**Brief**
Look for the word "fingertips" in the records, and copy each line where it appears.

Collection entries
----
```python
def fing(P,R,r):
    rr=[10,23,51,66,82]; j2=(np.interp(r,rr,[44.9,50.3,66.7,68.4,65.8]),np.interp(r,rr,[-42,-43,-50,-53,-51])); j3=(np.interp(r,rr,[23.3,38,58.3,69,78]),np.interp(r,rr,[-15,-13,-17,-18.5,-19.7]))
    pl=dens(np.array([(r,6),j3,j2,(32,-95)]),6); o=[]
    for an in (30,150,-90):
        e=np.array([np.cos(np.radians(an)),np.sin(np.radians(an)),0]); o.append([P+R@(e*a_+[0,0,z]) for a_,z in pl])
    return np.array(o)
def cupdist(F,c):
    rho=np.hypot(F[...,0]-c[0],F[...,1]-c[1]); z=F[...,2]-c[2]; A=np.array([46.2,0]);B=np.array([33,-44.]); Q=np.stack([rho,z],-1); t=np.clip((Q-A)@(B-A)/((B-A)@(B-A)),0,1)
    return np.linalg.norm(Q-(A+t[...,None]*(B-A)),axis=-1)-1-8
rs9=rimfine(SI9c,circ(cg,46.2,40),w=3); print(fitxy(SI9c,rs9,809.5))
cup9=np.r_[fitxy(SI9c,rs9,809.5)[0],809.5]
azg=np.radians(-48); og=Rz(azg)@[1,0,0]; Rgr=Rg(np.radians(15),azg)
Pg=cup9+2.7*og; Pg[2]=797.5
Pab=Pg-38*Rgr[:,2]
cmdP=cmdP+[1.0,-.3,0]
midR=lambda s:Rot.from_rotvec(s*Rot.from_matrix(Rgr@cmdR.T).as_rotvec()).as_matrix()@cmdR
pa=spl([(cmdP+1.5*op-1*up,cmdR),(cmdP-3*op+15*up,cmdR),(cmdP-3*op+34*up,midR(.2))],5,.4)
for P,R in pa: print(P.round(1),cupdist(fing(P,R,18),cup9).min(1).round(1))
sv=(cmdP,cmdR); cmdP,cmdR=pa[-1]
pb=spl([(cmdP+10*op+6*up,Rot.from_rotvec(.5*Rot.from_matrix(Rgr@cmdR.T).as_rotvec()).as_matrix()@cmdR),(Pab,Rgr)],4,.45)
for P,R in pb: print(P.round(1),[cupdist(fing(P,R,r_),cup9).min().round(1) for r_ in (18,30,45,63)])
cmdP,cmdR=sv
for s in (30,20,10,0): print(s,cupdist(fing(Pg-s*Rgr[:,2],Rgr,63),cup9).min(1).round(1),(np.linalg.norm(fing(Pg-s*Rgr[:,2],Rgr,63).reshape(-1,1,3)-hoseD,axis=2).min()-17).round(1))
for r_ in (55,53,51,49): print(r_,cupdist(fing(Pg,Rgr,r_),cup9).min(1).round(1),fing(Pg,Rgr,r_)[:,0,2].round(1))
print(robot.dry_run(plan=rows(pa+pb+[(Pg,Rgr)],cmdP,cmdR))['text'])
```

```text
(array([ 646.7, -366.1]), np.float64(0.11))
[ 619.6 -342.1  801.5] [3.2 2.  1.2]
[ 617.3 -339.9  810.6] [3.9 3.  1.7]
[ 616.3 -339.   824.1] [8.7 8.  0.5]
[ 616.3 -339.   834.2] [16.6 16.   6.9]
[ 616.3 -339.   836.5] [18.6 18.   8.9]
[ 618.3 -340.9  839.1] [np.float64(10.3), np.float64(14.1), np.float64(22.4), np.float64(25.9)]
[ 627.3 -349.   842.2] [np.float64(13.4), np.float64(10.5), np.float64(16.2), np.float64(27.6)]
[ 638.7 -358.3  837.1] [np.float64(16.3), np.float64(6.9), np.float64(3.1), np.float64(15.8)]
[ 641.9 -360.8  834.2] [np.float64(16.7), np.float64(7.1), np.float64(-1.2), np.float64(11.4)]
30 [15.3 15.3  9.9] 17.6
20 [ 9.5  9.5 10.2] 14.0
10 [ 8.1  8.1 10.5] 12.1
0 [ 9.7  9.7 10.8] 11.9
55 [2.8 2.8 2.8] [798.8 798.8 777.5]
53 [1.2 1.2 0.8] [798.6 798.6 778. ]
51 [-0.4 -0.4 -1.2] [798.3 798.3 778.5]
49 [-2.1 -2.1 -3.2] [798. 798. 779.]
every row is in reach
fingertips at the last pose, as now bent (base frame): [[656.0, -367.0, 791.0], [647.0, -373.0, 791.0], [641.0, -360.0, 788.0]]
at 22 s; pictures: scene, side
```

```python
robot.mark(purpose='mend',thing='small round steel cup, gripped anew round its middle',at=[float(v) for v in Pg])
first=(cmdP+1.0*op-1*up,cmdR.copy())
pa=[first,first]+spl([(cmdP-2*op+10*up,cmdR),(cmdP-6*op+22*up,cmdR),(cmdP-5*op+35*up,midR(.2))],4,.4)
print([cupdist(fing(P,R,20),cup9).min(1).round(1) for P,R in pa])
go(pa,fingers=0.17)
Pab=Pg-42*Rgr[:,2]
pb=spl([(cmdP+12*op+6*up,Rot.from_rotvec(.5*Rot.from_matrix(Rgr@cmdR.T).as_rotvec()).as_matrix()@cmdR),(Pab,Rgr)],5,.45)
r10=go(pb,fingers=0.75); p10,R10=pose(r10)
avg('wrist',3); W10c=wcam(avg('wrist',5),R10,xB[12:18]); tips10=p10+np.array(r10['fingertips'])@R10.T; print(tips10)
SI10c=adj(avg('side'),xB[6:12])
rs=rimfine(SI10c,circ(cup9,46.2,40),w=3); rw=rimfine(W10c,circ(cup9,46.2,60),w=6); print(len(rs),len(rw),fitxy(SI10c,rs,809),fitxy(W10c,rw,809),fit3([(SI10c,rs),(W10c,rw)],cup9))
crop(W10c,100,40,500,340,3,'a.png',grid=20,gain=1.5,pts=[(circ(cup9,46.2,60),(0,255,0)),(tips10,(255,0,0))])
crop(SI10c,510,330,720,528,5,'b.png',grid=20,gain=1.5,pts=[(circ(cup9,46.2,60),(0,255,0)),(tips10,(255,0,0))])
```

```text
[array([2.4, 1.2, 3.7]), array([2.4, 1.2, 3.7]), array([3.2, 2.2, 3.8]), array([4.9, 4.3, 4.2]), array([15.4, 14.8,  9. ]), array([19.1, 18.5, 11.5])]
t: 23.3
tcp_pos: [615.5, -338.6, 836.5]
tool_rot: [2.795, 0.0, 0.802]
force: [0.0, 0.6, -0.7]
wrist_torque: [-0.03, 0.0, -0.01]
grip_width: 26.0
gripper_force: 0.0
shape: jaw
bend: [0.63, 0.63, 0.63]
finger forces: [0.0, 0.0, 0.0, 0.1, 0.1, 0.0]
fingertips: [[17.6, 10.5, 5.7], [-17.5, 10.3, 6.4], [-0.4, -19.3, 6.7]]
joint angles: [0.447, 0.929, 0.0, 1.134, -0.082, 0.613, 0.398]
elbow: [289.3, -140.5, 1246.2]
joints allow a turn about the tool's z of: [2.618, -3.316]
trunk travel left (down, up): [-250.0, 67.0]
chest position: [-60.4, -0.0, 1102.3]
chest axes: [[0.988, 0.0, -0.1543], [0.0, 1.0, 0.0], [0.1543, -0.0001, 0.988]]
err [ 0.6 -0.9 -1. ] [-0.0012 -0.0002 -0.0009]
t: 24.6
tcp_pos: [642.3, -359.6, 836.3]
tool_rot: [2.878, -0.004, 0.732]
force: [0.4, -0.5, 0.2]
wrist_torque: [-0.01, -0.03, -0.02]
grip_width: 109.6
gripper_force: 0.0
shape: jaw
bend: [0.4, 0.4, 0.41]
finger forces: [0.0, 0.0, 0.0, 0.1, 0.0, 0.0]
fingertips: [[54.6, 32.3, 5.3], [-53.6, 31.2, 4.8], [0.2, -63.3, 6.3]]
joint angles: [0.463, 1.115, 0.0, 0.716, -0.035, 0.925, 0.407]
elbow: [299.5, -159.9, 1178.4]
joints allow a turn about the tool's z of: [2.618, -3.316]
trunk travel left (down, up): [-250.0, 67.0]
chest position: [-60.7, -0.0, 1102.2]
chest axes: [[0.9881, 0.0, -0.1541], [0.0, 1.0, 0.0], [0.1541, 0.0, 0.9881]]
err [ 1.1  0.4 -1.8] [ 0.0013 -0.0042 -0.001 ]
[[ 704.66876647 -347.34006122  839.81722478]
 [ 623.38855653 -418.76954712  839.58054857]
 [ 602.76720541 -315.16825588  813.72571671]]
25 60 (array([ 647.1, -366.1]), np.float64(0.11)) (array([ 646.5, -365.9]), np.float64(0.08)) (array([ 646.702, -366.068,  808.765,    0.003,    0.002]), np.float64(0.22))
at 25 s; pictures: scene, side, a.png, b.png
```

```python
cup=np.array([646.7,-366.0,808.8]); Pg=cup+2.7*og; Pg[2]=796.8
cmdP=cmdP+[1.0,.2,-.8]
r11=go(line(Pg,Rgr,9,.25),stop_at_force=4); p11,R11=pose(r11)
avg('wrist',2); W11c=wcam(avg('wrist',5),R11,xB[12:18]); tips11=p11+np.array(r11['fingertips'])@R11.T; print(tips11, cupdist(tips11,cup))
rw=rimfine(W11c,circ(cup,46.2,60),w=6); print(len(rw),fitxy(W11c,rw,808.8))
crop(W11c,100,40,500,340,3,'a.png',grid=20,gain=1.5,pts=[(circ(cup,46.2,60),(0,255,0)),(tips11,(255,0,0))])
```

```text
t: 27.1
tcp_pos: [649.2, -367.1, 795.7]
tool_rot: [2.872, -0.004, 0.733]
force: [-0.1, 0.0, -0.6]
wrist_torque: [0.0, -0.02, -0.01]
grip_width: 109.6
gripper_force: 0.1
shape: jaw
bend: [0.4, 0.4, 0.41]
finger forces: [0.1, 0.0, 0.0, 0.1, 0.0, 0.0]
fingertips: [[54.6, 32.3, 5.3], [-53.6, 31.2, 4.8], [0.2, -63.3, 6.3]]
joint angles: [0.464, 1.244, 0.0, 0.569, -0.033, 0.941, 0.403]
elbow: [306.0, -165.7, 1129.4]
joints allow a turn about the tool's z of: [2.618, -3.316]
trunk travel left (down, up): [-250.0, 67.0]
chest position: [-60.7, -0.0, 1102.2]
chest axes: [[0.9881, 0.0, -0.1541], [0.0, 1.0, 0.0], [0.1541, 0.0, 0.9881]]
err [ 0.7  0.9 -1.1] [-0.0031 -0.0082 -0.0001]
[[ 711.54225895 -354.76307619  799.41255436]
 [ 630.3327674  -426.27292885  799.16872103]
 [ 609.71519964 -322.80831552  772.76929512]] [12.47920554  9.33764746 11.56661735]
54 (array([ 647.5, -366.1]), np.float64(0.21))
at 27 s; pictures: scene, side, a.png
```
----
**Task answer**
fingertips at the last pose, as now bent (base frame): [[656.0, -367.0, 791.0], [647.0, -373.0, 791.0], [641.0, -360.0, 788.0]]
avg('wrist',3); W10c=wcam(avg('wrist',5),R10,xB[12:18]); tips10=p10+np.array(r10['fingertips'])@R10.T; print(tips10)
fingertips: [[17.6, 10.5, 5.7], [-17.5, 10.3, 6.4], [-0.4, -19.3, 6.7]]
fingertips: [[54.6, 32.3, 5.3], [-53.6, 31.2, 4.8], [0.2, -63.3, 6.3]]
avg('wrist',2); W11c=wcam(avg('wrist',5),R11,xB[12:18]); tips11=p11+np.array(r11['fingertips'])@R11.T; print(tips11, cupdist(tips11,cup))
fingertips: [[54.6, 32.3, 5.3], [-53.6, 31.2, 4.8], [0.2, -63.3, 6.3]]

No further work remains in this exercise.